Influences
Added 2023-08-22 10:13:26 +0000 UTCI wanted to make a post about some of my primary influences as an illustrator. I find inspiration from many sources, I use photographs and movies for reference, I look at illustration and fine art, but there are a few key artists whose work strongly influences mine.
Mort Drucker





Legendary MAD Magazine illustrator Mort Drucker is among my absolute favorite artists, and maybe my biggest influence both consciously and subconsciously. When I was a kid I used to eagerly look through every issue of MAD I could get my hands on to find the strips that he drew - I love the scribbly looseness of his line work, his absolute mastery of caricature and likeness, the playful cartooning in his proportions and compositions. It doesn’t hurt that he mostly drew comics about movies - I learned about many classics by reading his parodies first, long before I saw the actual films. His work is probably one of the reasons why movies are so important to me today and why I love to recreate them in drawings.
Sergio Toppi







Famed Italian comics maestro Sergio Toppi blows me away with his astonishing graphic compositions and fascinating textures - I absolutely adore the strange curved patchwork hatching that he would use to fill in areas of shadow, or to describe hair. I have tried to assimilate some of that approach into my own work and it’s from him that I started to add rectangles and other geometric areas of black behind figures to create more interesting compositions. He also clearly uses a lot of photo reference but his highly idiosyncratic rendering elevates them above mere copies.
One thing that both Drucker and Toppi do that I as yet haven’t fully embraced is their ability to distort their figures, exaggerating the proportions. I think this probably is due to my third major influence:
Frank Quitely



I feel very fortunate that I am able to call Quitely a friend - after admiring his work since I was a teenager I was given the opportunity to share studio space with him in Glasgow for a couple of years, where I got to witness his meticulous drawing first-hand. Interestingly although the majority of his work is in the action/superhero genre, Quitely is also strongly influenced by a humour cartoonist (in this case Dudley D Watkins). I love Quitely’s naturalism, his “realistic” proportions for his characters - although stylized they are never drawn with exaggerated bulging muscles, they always feel like authentic people wearing actual fabric costumes, and he always includes the smallest of details like seams, laces, eyelets, zippers. I also love that through the superb use of shadows his drawings always feel like they have solidity and depth.
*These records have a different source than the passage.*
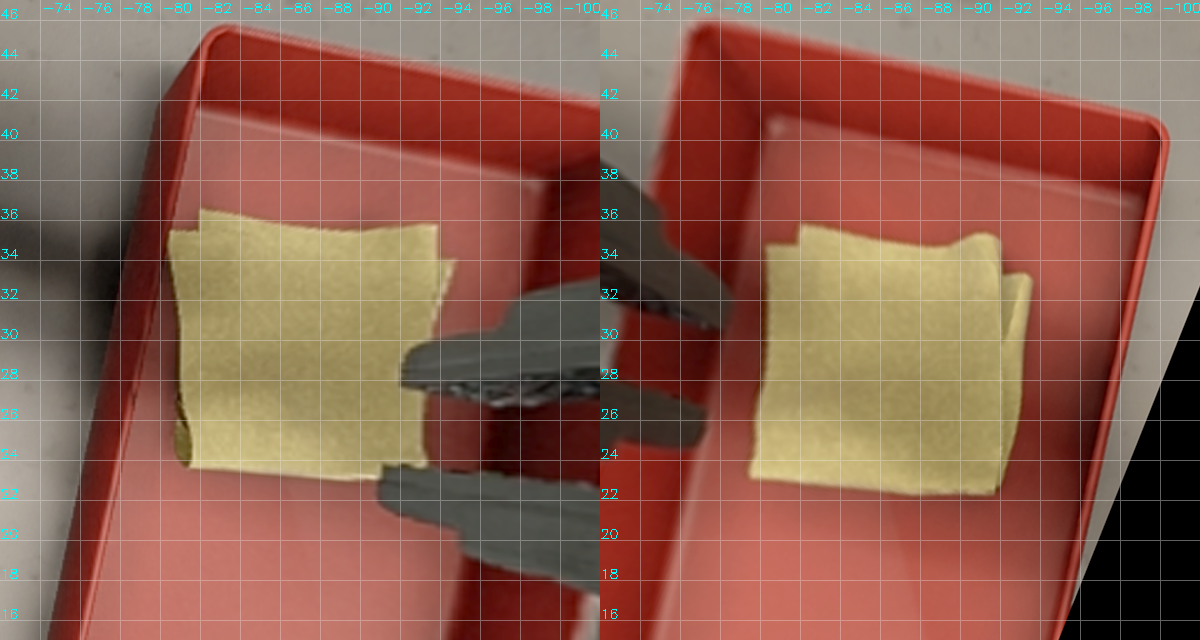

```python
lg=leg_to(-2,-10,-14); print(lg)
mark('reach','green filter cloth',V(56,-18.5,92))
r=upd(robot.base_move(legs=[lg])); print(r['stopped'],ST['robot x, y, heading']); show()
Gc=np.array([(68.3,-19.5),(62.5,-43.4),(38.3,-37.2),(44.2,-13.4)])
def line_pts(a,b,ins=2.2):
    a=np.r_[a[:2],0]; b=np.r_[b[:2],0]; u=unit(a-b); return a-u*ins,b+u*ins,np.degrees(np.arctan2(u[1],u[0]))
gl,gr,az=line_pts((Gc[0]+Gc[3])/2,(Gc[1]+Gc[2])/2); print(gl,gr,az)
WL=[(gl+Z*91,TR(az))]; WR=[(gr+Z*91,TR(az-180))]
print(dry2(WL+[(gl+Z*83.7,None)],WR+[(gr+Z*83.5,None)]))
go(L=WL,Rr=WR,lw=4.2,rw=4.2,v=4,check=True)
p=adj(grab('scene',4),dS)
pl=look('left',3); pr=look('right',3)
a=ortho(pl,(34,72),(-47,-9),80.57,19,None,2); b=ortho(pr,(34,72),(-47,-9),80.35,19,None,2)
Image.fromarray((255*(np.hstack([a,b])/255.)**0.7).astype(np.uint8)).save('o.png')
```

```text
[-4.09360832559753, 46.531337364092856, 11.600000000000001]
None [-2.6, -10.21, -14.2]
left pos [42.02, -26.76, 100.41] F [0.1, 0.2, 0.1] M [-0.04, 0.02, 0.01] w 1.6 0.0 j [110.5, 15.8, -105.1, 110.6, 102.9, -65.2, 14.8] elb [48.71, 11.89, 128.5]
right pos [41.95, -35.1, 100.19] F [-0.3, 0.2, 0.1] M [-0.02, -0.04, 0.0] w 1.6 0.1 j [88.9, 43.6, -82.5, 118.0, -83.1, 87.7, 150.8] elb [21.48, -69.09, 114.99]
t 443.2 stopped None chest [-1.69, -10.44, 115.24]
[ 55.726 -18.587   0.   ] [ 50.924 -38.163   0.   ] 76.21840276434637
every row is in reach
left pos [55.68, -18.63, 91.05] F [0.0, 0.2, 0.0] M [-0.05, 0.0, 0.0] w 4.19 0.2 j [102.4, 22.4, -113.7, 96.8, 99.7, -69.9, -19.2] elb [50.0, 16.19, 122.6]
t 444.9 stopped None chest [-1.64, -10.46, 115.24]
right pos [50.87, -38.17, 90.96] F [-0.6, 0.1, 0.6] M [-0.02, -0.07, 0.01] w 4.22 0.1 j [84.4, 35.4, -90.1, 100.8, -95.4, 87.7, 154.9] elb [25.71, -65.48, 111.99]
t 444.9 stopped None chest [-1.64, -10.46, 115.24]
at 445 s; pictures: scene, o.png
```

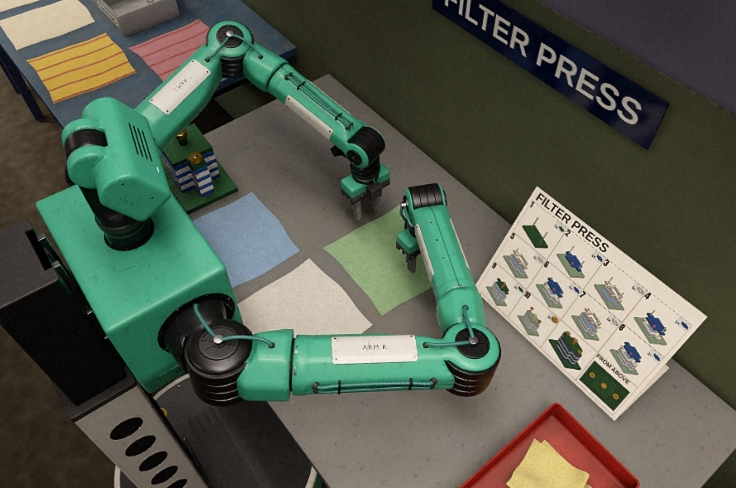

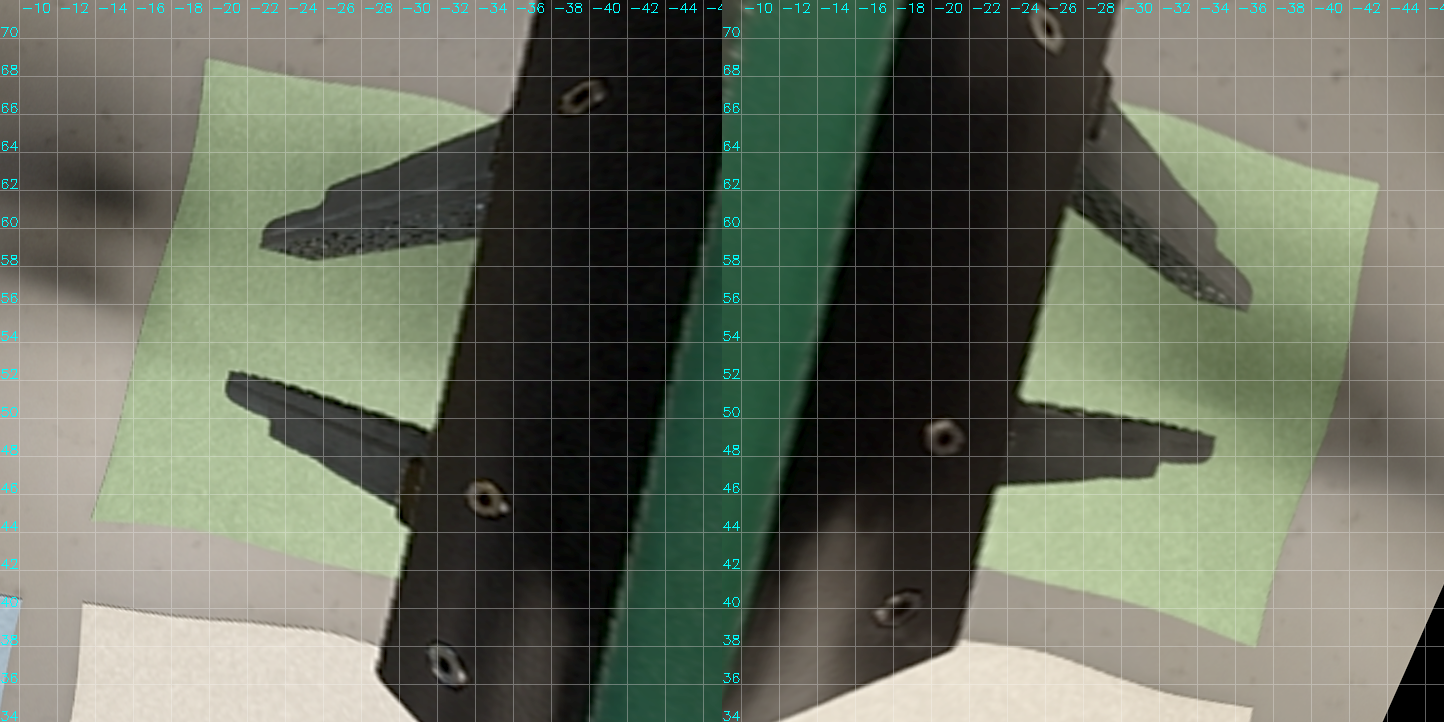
The way he includes details on the edges of the panels, figures or background objects that are partially (or sometimes nearly entirely) cut off by the border, always gives the sense that the scenes extend beyond the frame - like we are looking through a window and seeing only a section of a complete world.
These are only three of my influences but they are the ones that I think I am most consciously trying to emulate when I make my own work. If you weren’t already familiar with them, I hope that I’ve given you some new stuff to explore!